As usual, subtle warnings run through this report. Apologist Muslim organisations use blackmail. Give them what they want or many more Muslims will become domestic hellhounds. If the state does not agree to fund further educational institutions of cultural, religious and gender apartheid, Muslim girls will be "disappeared", forced into marriages. From segregated schools, which, says Odone, are "crucial to traditional Muslim families", they will one day go into higher education.

This stream of irrational consciousness leads to separate universities and colleges, for how can Muslim women be in the same lecture hall, tutorial group, common room, dining room with other Britons and men? Is Ms Odone going to recommend that too, next?

Go into any British university and you see huddles of manifestly Muslim men and women sitting apart from others, including Muslims who refuse to cover up or live separate lives. You never saw this before because, until a decade back, there wasn't this distorted Islamicisation of Muslim life. An evocative film to be broadcast in July on Channel 4 on the Qu'ran examines this alarming spread across the world. More Muslims hate this reactionary Islam than do outsiders. Our thoughts tend not to matter to people like Odone.

The reason so many Muslim girls are abused, denied education and pushed into early marriages is because the community and family patriarchs and matriarchs violate their human rights. Proportionately more Muslim girls and boys run away from home than do the children of other Britons. Are they trying to escape the freedom of British society, or trying desperately to find it? Our state needs to protect these girls, not hand them over to their oppressors.
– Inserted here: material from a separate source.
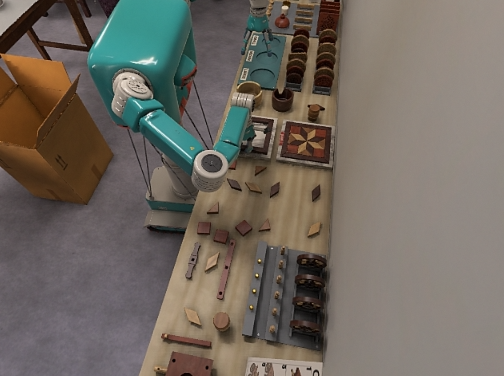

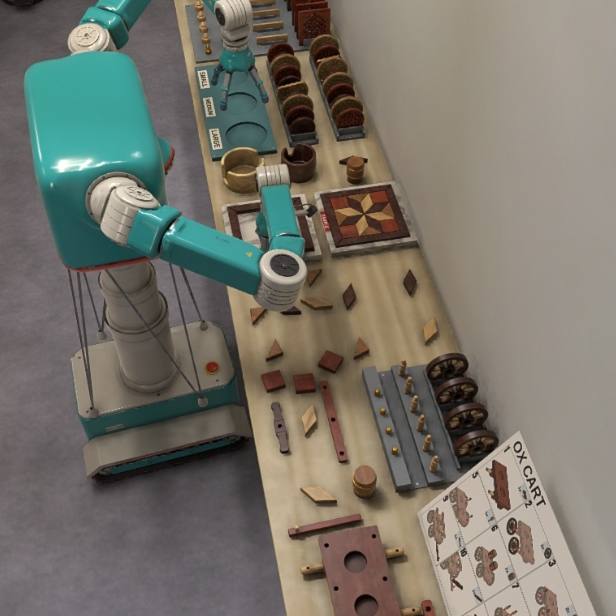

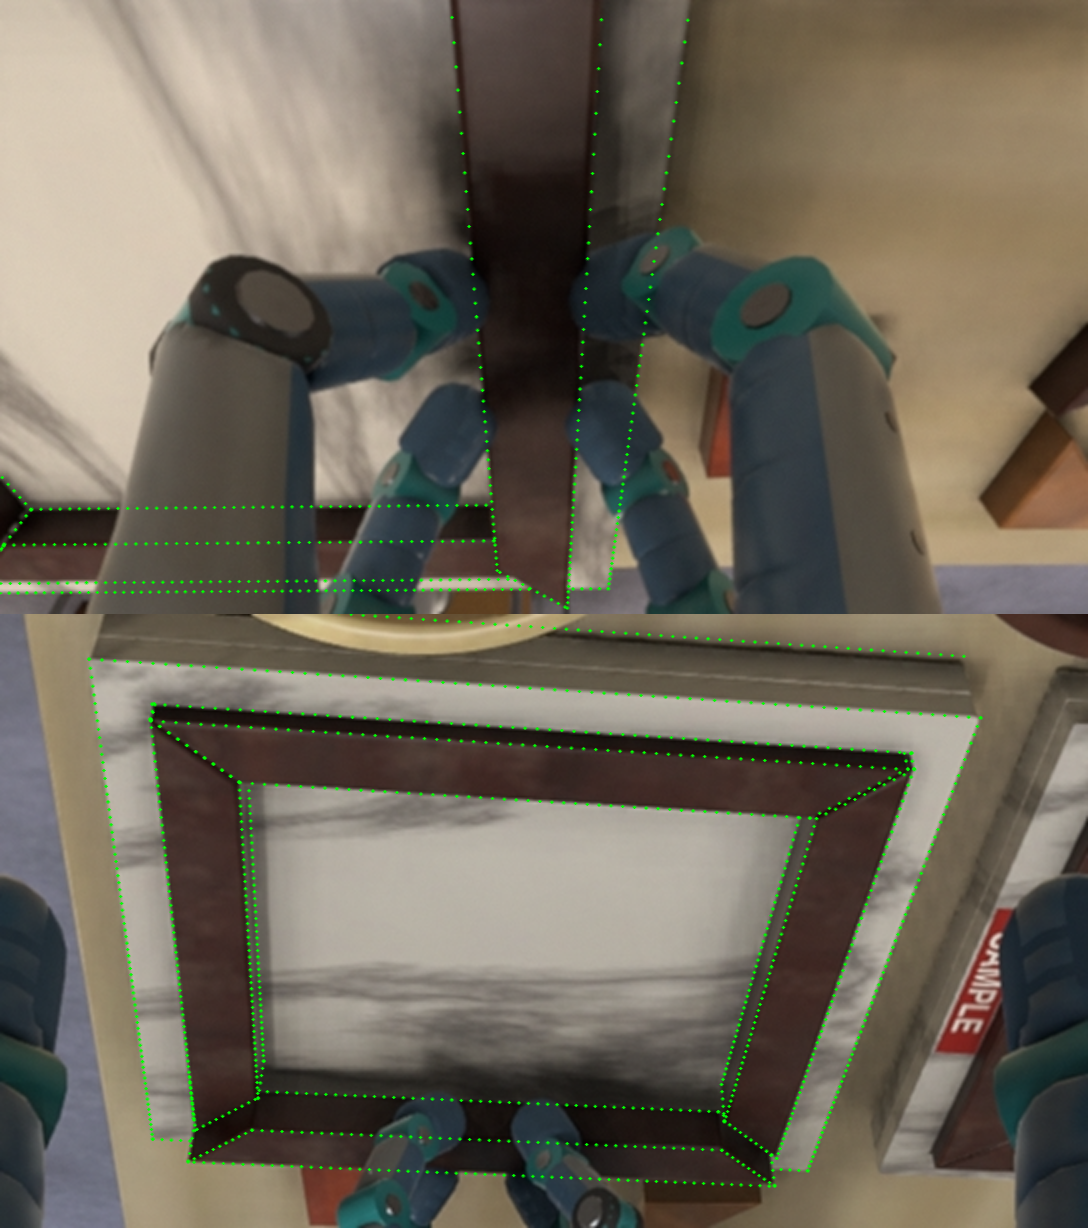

Odone praises one school where girls, covered up completely except for the face, are kept apart from boys. An "elegant Arabic-style courtyard with a fountain" is the barrier. That's fine then. What about those young girls so swathed and swaddled they constantly fall over in playgrounds? These shrouds sexualise them as much as boob tubes do the daughters of the "infidels". Both see young females as objects of unhealthy desire.

The report disapproves on our behalf of state education which offers "mixed gym classes or art classes where they are asked to draw a human body". Ya Allah. What next? Maybe science books, fiction with male and female characters falling in love, poetry? You want our children to go to hell like yours?

A bigger game is being played here. Some ardent Christians, Jews, Hindus, and Muslims are rising, collaborating to demolish secularism in the UK, which has always been weak and too loosely committed to the separation of faith and state. So the Archbishop of Canterbury ruminates fondly about Sharia family law and his conservative bishops plot to gain moral supremacy. Some from this devious coalition briefed against the nascent British Muslims for Secular Democracy and Ed Hussein's Quillam Foundation. They condemn gay rights, liberal principles and personal freedom.

What I write springs not from personal hostility, but from extreme political opposition to the ideas on state and religion promulgated by Cristina Odone, high Catholic priestess of this new order and the circle of uncompromising believers. I hold my faith dear, and am wary of anti-religious bigots, but religions should not be allowed to dictate policy and politics, nor make ghettoes. Millions of Muslims like me – and others too – recoil from the ideas promoted by this multi-religious Opus Dei. Let's hope God's on our side, not theirs.